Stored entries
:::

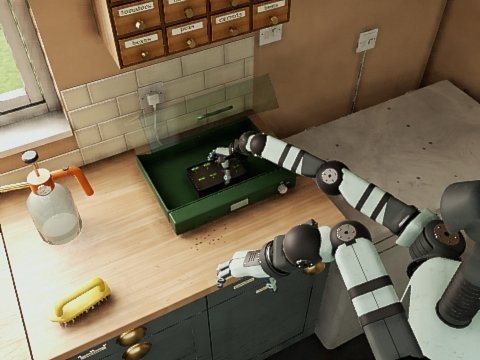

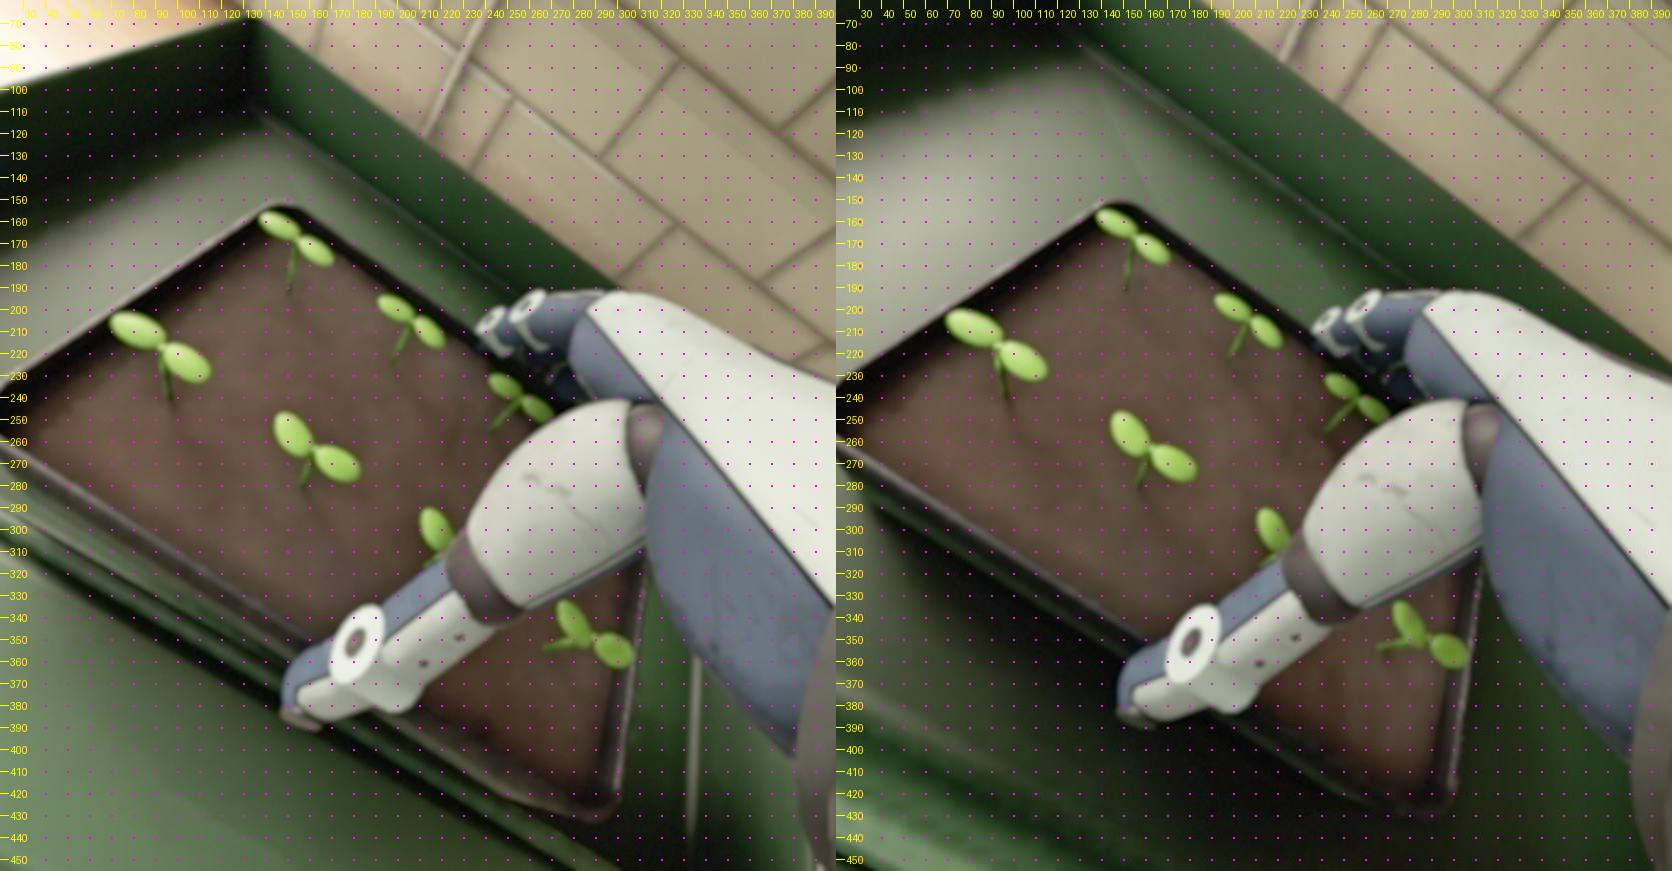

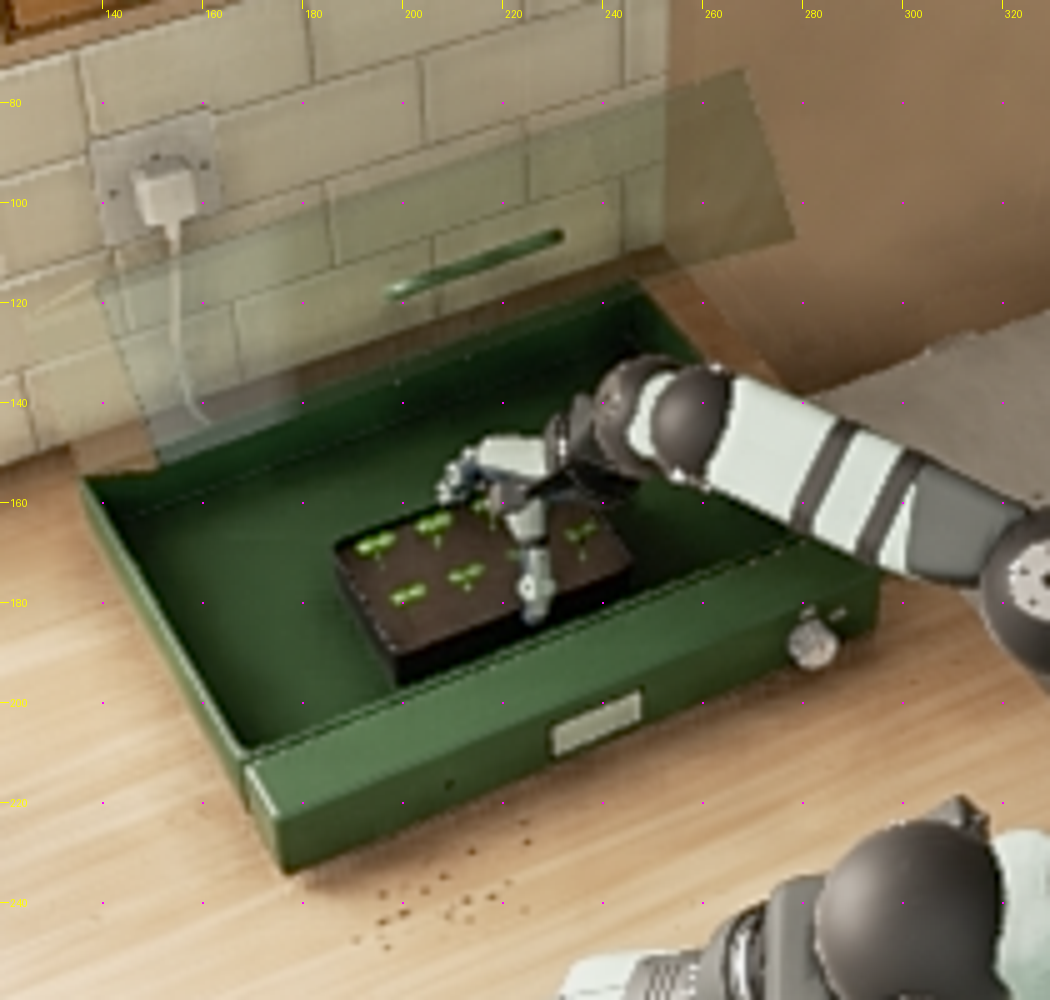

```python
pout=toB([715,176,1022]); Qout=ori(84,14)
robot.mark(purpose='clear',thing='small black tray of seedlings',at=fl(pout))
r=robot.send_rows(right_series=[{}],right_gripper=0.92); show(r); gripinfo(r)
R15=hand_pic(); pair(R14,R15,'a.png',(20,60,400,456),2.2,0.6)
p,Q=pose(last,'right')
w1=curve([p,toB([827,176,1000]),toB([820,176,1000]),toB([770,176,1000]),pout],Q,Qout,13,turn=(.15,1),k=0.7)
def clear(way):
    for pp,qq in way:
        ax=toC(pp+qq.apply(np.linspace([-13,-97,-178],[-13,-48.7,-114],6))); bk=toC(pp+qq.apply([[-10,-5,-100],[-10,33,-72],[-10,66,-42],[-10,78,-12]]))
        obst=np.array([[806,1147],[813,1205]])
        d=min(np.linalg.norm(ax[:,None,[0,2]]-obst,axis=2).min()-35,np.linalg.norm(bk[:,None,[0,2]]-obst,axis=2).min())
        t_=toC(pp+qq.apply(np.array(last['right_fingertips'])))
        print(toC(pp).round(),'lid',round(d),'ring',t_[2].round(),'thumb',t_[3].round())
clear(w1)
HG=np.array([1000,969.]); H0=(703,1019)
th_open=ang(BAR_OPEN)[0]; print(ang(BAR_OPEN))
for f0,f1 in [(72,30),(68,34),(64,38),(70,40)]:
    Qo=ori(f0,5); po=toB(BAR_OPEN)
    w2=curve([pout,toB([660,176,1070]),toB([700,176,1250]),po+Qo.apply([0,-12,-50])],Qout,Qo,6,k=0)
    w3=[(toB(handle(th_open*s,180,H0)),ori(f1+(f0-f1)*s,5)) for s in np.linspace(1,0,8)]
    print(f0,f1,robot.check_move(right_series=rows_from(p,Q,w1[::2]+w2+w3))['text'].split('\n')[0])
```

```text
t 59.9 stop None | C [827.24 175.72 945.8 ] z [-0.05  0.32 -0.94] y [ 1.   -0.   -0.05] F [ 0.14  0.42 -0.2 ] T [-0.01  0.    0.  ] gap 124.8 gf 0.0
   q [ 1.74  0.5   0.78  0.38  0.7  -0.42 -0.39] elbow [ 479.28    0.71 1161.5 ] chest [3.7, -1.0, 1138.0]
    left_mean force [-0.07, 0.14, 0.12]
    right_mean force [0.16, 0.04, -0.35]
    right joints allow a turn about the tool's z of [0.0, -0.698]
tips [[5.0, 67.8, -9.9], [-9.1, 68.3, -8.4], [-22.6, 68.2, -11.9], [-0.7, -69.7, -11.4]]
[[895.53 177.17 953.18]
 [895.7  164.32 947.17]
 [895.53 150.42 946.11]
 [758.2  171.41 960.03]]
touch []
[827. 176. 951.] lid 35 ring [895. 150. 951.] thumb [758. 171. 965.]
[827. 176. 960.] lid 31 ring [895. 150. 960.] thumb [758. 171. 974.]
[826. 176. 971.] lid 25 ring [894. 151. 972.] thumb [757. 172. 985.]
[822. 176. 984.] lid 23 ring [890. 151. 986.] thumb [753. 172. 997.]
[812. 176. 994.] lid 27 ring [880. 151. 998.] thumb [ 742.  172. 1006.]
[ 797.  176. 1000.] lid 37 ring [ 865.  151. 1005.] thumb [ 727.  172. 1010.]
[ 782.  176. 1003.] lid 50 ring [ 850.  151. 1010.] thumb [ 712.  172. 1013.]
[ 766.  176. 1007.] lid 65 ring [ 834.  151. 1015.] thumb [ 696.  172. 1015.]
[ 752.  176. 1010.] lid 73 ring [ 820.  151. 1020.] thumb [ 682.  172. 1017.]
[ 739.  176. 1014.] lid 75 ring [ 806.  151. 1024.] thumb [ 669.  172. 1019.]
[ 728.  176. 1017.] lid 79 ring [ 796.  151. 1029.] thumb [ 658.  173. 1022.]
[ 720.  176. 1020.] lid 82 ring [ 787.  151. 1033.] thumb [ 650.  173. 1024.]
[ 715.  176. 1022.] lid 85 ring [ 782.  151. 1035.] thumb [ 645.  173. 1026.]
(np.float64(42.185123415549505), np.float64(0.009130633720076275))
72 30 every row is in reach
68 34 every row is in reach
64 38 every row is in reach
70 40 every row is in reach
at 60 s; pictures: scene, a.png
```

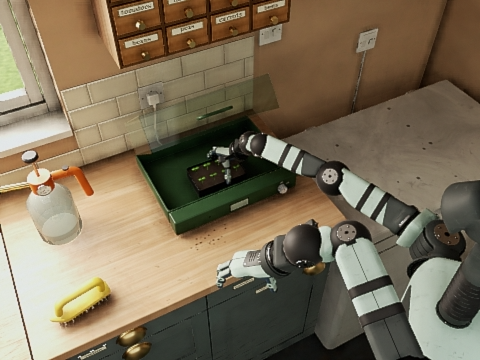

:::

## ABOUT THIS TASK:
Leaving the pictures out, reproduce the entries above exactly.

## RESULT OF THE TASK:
```python
pout=toB([715,176,1022]); Qout=ori(84,14)
robot.mark(purpose='clear',thing='small black tray of seedlings',at=fl(pout))
r=robot.send_rows(right_series=[{}],right_gripper=0.92); show(r); gripinfo(r)
R15=hand_pic(); pair(R14,R15,'a.png',(20,60,400,456),2.2,0.6)
p,Q=pose(last,'right')
w1=curve([p,toB([827,176,1000]),toB([820,176,1000]),toB([770,176,1000]),pout],Q,Qout,13,turn=(.15,1),k=0.7)
def clear(way):
    for pp,qq in way:
        ax=toC(pp+qq.apply(np.linspace([-13,-97,-178],[-13,-48.7,-114],6))); bk=toC(pp+qq.apply([[-10,-5,-100],[-10,33,-72],[-10,66,-42],[-10,78,-12]]))
        obst=np.array([[806,1147],[813,1205]])
        d=min(np.linalg.norm(ax[:,None,[0,2]]-obst,axis=2).min()-35,np.linalg.norm(bk[:,None,[0,2]]-obst,axis=2).min())
        t_=toC(pp+qq.apply(np.array(last['right_fingertips'])))
        print(toC(pp).round(),'lid',round(d),'ring',t_[2].round(),'thumb',t_[3].round())
clear(w1)
HG=np.array([1000,969.]); H0=(703,1019)
th_open=ang(BAR_OPEN)[0]; print(ang(BAR_OPEN))
for f0,f1 in [(72,30),(68,34),(64,38),(70,40)]:
    Qo=ori(f0,5); po=toB(BAR_OPEN)
    w2=curve([pout,toB([660,176,1070]),toB([700,176,1250]),po+Qo.apply([0,-12,-50])],Qout,Qo,6,k=0)
    w3=[(toB(handle(th_open*s,180,H0)),ori(f1+(f0-f1)*s,5)) for s in np.linspace(1,0,8)]
    print(f0,f1,robot.check_move(right_series=rows_from(p,Q,w1[::2]+w2+w3))['text'].split('\n')[0])
```

```text
t 59.9 stop None | C [827.24 175.72 945.8 ] z [-0.05  0.32 -0.94] y [ 1.   -0.   -0.05] F [ 0.14  0.42 -0.2 ] T [-0.01  0.    0.  ] gap 124.8 gf 0.0
   q [ 1.74  0.5   0.78  0.38  0.7  -0.42 -0.39] elbow [ 479.28    0.71 1161.5 ] chest [3.7, -1.0, 1138.0]
    left_mean force [-0.07, 0.14, 0.12]
    right_mean force [0.16, 0.04, -0.35]
    right joints allow a turn about the tool's z of [0.0, -0.698]
tips [[5.0, 67.8, -9.9], [-9.1, 68.3, -8.4], [-22.6, 68.2, -11.9], [-0.7, -69.7, -11.4]]
[[895.53 177.17 953.18]
 [895.7  164.32 947.17]
 [895.53 150.42 946.11]
 [758.2  171.41 960.03]]
touch []
[827. 176. 951.] lid 35 ring [895. 150. 951.] thumb [758. 171. 965.]
[827. 176. 960.] lid 31 ring [895. 150. 960.] thumb [758. 171. 974.]
[826. 176. 971.] lid 25 ring [894. 151. 972.] thumb [757. 172. 985.]
[822. 176. 984.] lid 23 ring [890. 151. 986.] thumb [753. 172. 997.]
[812. 176. 994.] lid 27 ring [880. 151. 998.] thumb [ 742.  172. 1006.]
[ 797.  176. 1000.] lid 37 ring [ 865.  151. 1005.] thumb [ 727.  172. 1010.]
[ 782.  176. 1003.] lid 50 ring [ 850.  151. 1010.] thumb [ 712.  172. 1013.]
[ 766.  176. 1007.] lid 65 ring [ 834.  151. 1015.] thumb [ 696.  172. 1015.]
[ 752.  176. 1010.] lid 73 ring [ 820.  151. 1020.] thumb [ 682.  172. 1017.]
[ 739.  176. 1014.] lid 75 ring [ 806.  151. 1024.] thumb [ 669.  172. 1019.]
[ 728.  176. 1017.] lid 79 ring [ 796.  151. 1029.] thumb [ 658.  173. 1022.]
[ 720.  176. 1020.] lid 82 ring [ 787.  151. 1033.] thumb [ 650.  173. 1024.]
[ 715.  176. 1022.] lid 85 ring [ 782.  151. 1035.] thumb [ 645.  173. 1026.]
(np.float64(42.185123415549505), np.float64(0.009130633720076275))
72 30 every row is in reach
68 34 every row is in reach
64 38 every row is in reach
70 40 every row is in reach
at 60 s; pictures: scene, a.png
```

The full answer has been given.